In this part, we will try to mitigate the bufferbloat problem by using TCP BBR. TCP BBR is a TCP congestion control algorithm developed by Google in 2016. It uses Bottleneck Bandwidth and Round-trip propagation time as an indicator of congestion, in contrast to other loss-based algorithms which use packet loss.

  • Create a new copy of run.sh and call it run_bbr.sh.

  • Modify the shell script to pass bbr as an argument to bufferbloat.py. It accepts --cong for congestion control algorithm. In part 2, TCP Reno is the default value. Also, do not forget to modify the plot file names.

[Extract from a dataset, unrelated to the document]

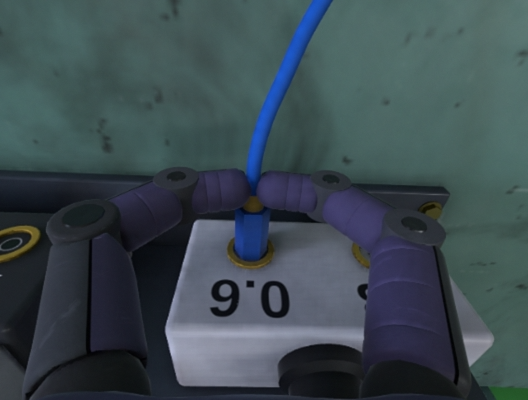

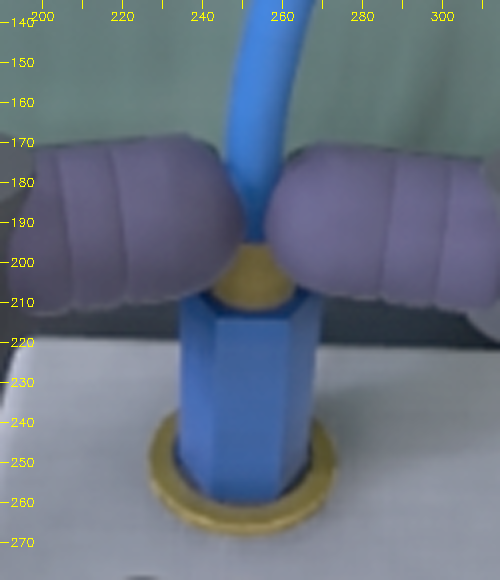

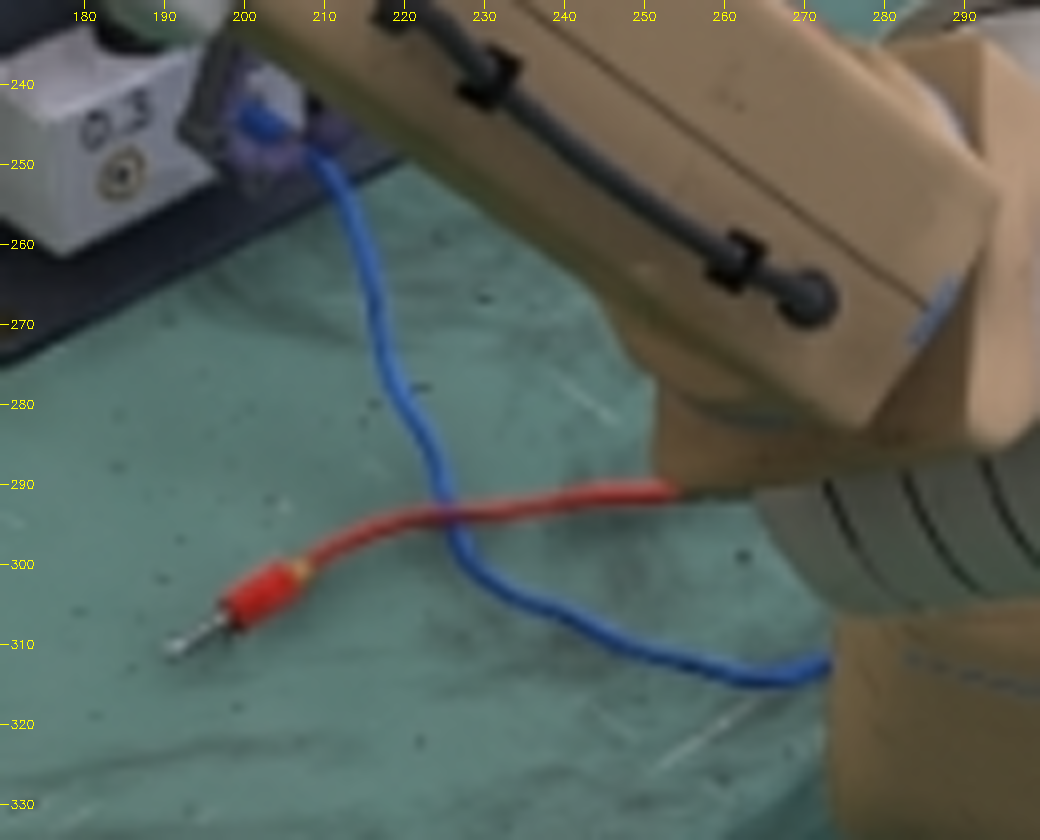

  • Run the script and answer the questions below.

Part 3 Questions

  1. What is the average webpage fetch time and its standard deviation when q=20 and q=100?

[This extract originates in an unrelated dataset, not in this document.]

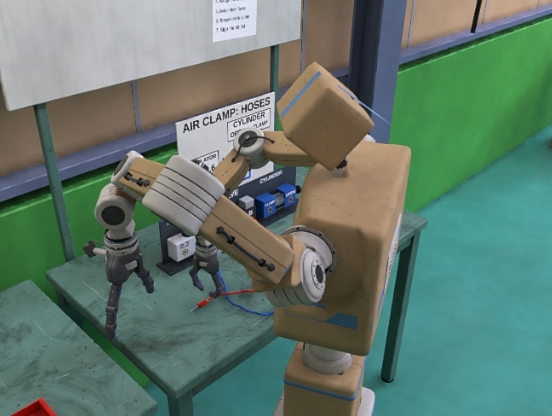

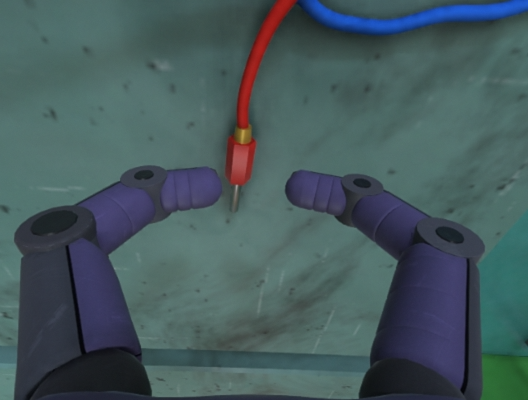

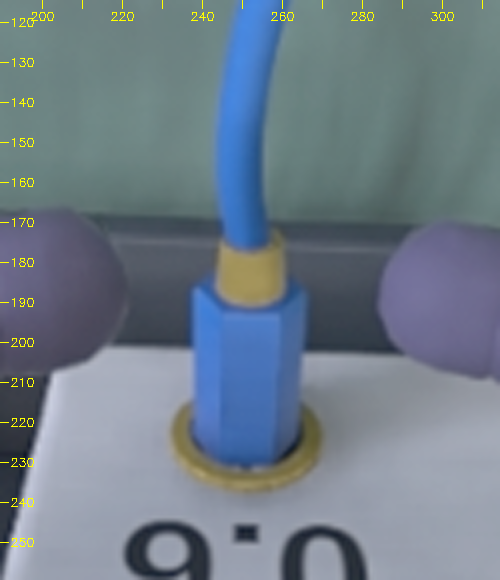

  2. Compare the webpage fetch time between q=20 and q=100 from Part 3. Which queue length gives a lower fetch time? How is this different from Part 2?

  3. Do you see the difference in the queue size graphs from Part 2 and Part 3? Give a brief explanation for the result you see.

  4. Do you think we have solved bufferbloat problem? Explain your reasoning.

Deliverables

  • Final Code: Remember one of the goals of this assignment is for you to build a system that is easy to type run to reproduce results. Therefore, your final code MUST be runnable as a single shell command (sudo ./run.sh and sudo ./run_bbr.sh). Please include all the given files in your zip.

  • README: A file named README with instructions to reproduce the results as well as the answers to the questions in the previous section. Please identify your answers with the question number, and please keep your answers brief.

  • Plots: There should be 8 plots in total, 4 for part 2 and 4 for part 3. For each part, there are 2 for router buffer sizes 100 and 20 packets. They MUST have the following names and be in the top level directory of your submission folder.

    • reno-buffer-q100.png, reno-rtt-q100.png
    • reno-buffer-q20.png, reno-rtt-q20.png
    • bbr-buffer-q100.png, bbr-rtt-q100.png
    • bbr-buffer-q20.png, bbr-rtt-q20.png

Submission

Archive the materials (code, README, and plots) into a single .zip file named {{ uwnetid1_uwnetid2_uwnetid3 }}.zip and submit it on Gradescope. Submit only one submission per group, and be sure to add your group members to the gradescope submission!